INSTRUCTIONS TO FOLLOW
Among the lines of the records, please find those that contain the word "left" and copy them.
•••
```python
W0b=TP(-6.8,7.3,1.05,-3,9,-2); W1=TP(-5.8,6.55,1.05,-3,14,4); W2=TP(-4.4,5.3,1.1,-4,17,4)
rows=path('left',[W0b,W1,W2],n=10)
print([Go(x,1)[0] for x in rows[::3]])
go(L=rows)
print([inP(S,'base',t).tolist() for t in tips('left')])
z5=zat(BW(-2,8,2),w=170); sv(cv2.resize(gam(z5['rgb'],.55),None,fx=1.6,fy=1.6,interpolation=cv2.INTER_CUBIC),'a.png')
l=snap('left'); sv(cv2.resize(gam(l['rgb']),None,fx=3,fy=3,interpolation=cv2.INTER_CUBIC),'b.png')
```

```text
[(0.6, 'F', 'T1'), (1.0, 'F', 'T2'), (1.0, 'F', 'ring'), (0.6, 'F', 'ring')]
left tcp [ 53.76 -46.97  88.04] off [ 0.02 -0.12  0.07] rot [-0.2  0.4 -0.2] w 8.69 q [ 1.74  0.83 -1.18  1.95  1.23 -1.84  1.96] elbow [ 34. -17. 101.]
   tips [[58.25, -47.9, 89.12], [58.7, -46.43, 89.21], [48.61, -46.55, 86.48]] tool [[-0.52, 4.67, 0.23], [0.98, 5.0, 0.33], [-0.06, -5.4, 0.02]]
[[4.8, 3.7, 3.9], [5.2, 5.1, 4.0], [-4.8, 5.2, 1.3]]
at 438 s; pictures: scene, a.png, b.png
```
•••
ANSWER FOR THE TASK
rows=path('left',[W0b,W1,W2],n=10)
print([inP(S,'base',t).tolist() for t in tips('left')])
l=snap('left'); sv(cv2.resize(gam(l['rgb']),None,fx=3,fy=3,interpolation=cv2.INTER_CUBIC),'b.png')
left tcp [ 53.76 -46.97  88.04] off [ 0.02 -0.12  0.07] rot [-0.2  0.4 -0.2] w 8.69 q [ 1.74  0.83 -1.18  1.95  1.23 -1.84  1.96] elbow [ 34. -17. 101.]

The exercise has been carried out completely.